- Author: Peter Guren
- Website: AskShagg.com
- Current status/schedule: Concluded
- Launch date: 1980; 46 years ago
- End date: 2020; 6 years ago
- Syndicate(s): Creators Syndicate (1995–2020); United Feature Syndicate (1980–1995)
- Publisher: Ballantine Books
- Genre: Animals

= Ask Shagg =

Ask Shagg was a syndicated daily comic strip drawn by cartoonist Peter Guren from 1980 to 2020. It was distributed by Creators Syndicate; it had been distributed by United Feature Syndicate from 1980 until 1995. The strip has run in dozens of newspapers including The Boston Globe, The Columbus Dispatch, and the Seattle Post-Intelligencer. In each strip Guren, through his Shagg E. Dawg character, answered questions from readers about the animal kingdom. The strip retired on 5 January 2020.

== Characters and story ==
The strip featured lead character Shagg E. Dawg answering questions about animals that were sent in by readers. Questions about particular animals are sometimes answered by the strip's other characters, Rosko the cat, Mouth the myna bird, and Slippy the flying squirrel. In 1995 Guren was receiving more than 15,000 letters a year, with about 75% of them from children. Readers received a free Shagg doll if their question appeared in the strip.

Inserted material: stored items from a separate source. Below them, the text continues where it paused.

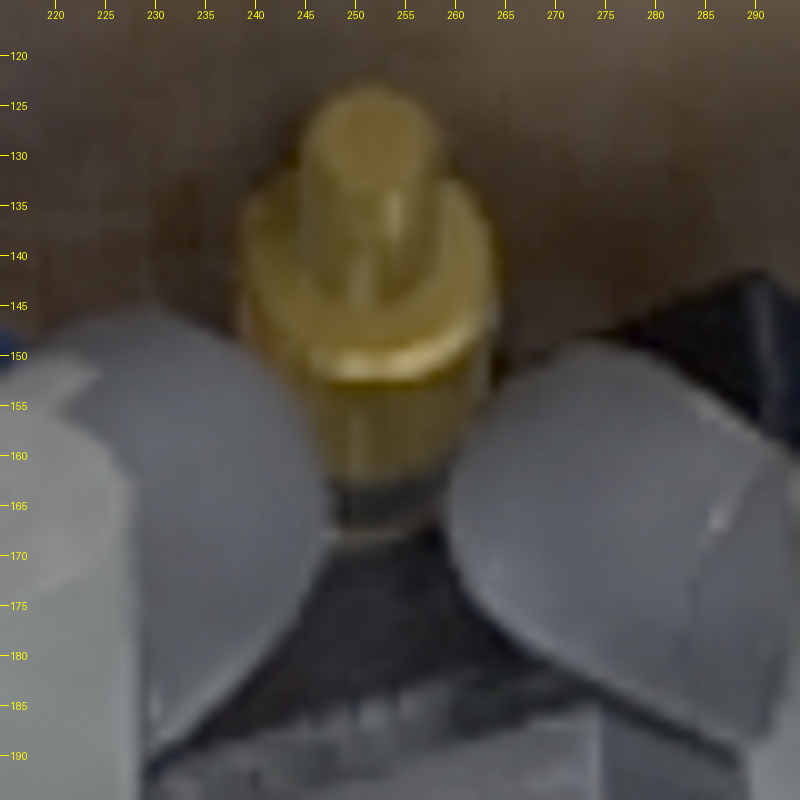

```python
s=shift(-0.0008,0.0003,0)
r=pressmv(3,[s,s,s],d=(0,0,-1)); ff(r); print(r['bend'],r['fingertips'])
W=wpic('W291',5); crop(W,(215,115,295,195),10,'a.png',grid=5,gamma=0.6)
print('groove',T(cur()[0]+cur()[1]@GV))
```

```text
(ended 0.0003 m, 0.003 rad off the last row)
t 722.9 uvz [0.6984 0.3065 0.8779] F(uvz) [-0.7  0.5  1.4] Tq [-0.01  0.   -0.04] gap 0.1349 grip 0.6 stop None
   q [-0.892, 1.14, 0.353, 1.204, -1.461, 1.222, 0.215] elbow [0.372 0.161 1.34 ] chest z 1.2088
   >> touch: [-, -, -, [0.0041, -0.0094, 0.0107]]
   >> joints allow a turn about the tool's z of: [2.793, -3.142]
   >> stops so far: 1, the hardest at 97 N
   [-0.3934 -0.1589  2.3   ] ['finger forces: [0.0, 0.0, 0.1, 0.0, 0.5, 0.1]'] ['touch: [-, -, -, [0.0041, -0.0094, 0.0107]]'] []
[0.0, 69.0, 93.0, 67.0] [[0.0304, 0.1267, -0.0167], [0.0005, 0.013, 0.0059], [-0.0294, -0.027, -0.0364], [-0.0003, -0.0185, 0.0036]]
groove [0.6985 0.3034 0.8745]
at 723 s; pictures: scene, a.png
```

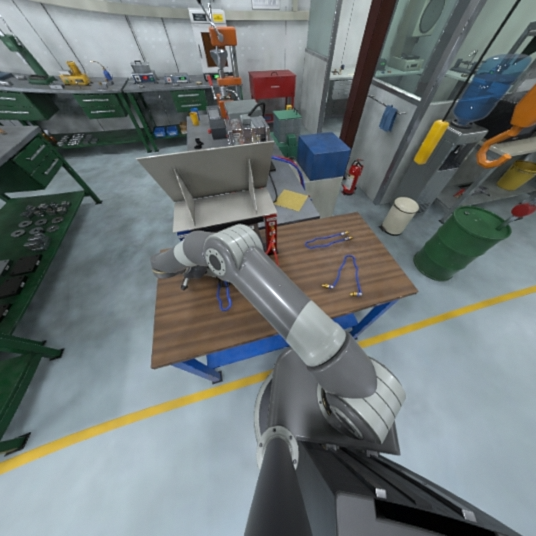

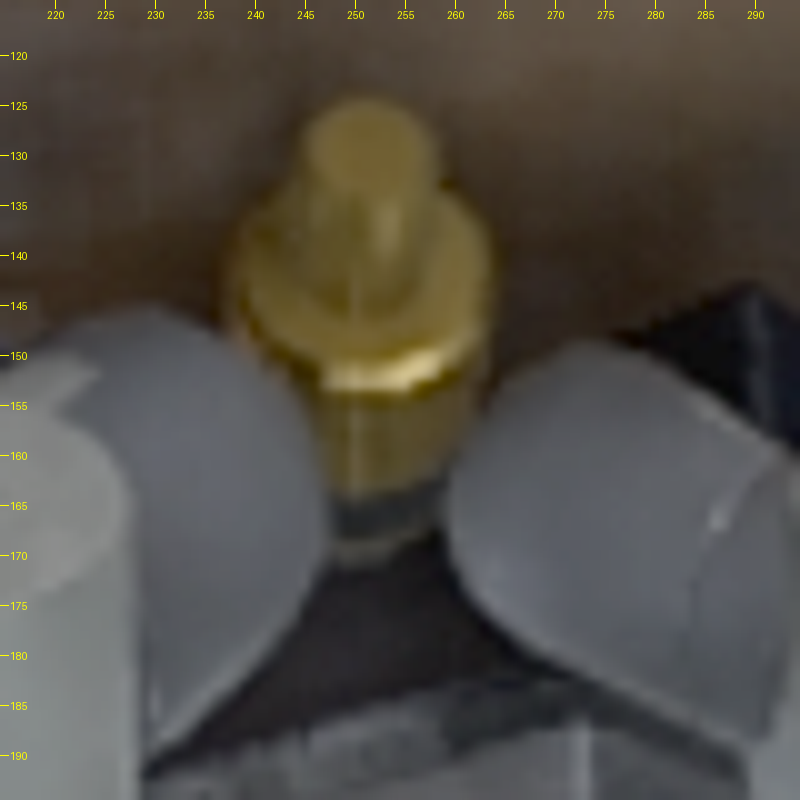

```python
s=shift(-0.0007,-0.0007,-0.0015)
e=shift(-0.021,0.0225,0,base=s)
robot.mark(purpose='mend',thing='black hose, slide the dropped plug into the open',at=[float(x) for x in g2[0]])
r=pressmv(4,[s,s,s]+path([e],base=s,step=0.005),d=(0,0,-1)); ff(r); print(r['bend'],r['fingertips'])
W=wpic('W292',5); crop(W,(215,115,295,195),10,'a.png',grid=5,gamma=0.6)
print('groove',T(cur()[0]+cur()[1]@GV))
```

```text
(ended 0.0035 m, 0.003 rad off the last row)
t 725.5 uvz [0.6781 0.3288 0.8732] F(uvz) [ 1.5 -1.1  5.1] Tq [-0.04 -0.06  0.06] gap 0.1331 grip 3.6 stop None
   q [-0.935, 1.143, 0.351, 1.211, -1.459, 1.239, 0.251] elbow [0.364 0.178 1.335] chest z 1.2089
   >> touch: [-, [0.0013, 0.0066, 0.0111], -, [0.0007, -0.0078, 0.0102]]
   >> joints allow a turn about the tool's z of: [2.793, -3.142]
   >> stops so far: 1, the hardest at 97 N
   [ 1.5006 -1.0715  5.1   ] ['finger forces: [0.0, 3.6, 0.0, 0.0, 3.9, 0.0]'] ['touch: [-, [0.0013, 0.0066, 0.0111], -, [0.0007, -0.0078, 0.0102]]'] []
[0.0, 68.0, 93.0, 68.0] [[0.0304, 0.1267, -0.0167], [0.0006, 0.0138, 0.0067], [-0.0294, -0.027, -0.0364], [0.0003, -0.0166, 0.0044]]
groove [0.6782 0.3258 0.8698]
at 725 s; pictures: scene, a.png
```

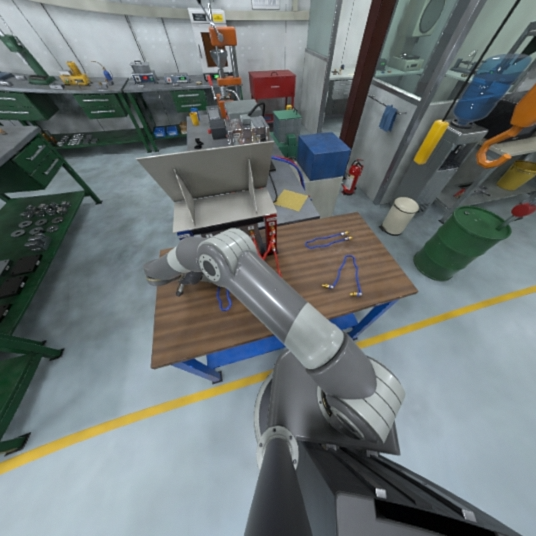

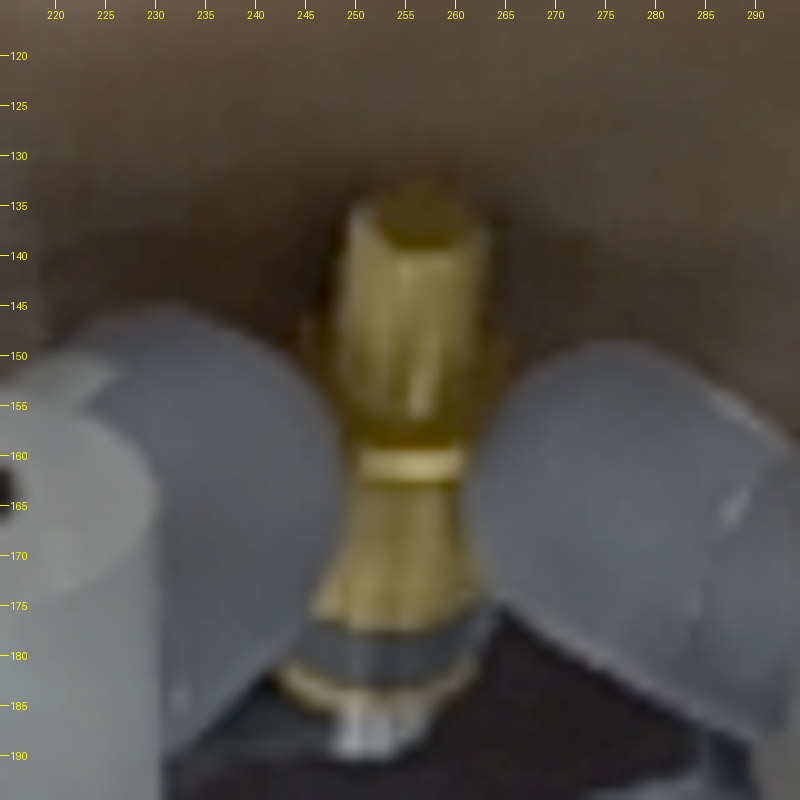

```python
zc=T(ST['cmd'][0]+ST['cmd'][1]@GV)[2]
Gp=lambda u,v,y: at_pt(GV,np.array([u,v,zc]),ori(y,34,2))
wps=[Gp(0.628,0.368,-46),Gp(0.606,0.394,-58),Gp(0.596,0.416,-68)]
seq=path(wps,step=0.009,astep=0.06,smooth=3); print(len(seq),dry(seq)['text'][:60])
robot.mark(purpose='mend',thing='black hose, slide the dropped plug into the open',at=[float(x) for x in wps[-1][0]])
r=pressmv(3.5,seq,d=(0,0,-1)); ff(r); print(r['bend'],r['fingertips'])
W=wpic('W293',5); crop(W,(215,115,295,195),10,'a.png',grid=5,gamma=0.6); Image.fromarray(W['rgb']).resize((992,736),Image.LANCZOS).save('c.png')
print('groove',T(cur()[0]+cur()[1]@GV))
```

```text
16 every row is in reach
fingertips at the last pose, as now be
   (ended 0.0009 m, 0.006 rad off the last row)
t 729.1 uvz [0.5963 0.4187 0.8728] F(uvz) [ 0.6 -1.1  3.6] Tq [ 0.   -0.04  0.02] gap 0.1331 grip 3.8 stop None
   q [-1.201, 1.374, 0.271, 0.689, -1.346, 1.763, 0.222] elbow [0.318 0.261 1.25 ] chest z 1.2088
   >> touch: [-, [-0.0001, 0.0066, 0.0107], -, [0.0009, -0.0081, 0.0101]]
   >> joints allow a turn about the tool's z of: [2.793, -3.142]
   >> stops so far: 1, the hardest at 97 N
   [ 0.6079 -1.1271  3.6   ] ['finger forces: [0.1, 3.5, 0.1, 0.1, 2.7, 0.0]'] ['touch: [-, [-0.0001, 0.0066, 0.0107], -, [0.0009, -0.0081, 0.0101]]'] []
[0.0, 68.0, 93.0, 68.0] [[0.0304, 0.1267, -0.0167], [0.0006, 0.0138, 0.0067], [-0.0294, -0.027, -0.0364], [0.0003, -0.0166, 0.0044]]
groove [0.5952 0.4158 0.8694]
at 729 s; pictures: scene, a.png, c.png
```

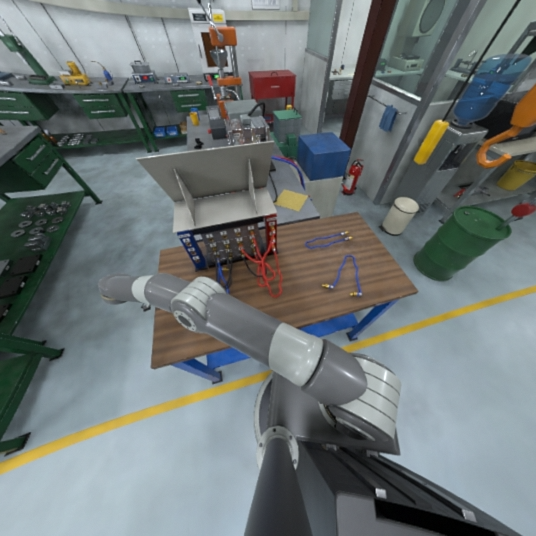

The strips generally featured a joke of some sort about the subject animal in addition to providing an accurate answer to the day's question. For example, one strip answered a question about hamsters storing food in their cheeks and then compared it to a human carrying their money in their mouths. The last panel then showed a picture of a person holding their money in their mouth.

==Community service==
Guren has often used Ask Shagg to raise money or awareness for causes. His Shagg E. Dawg character was used on information cards about endangered species that were included with kid's meals from Wendy's fast-food restaurants in 1993.

==Website==
Guren launched his first Ask Shagg website in May 1996 and began putting the site's address in the newspaper version of his strip. The site AskShagg.com features a search engine with which users can search for "Ask Shagg" comic strips with questions about a particular animal.

==Book==
In 1985 World Almanac Publications published the book Ask Shagg, with the attribution "by Shagg E. Dawg as told to Peter Guren". It was distributed in the United States by Ballantine Books.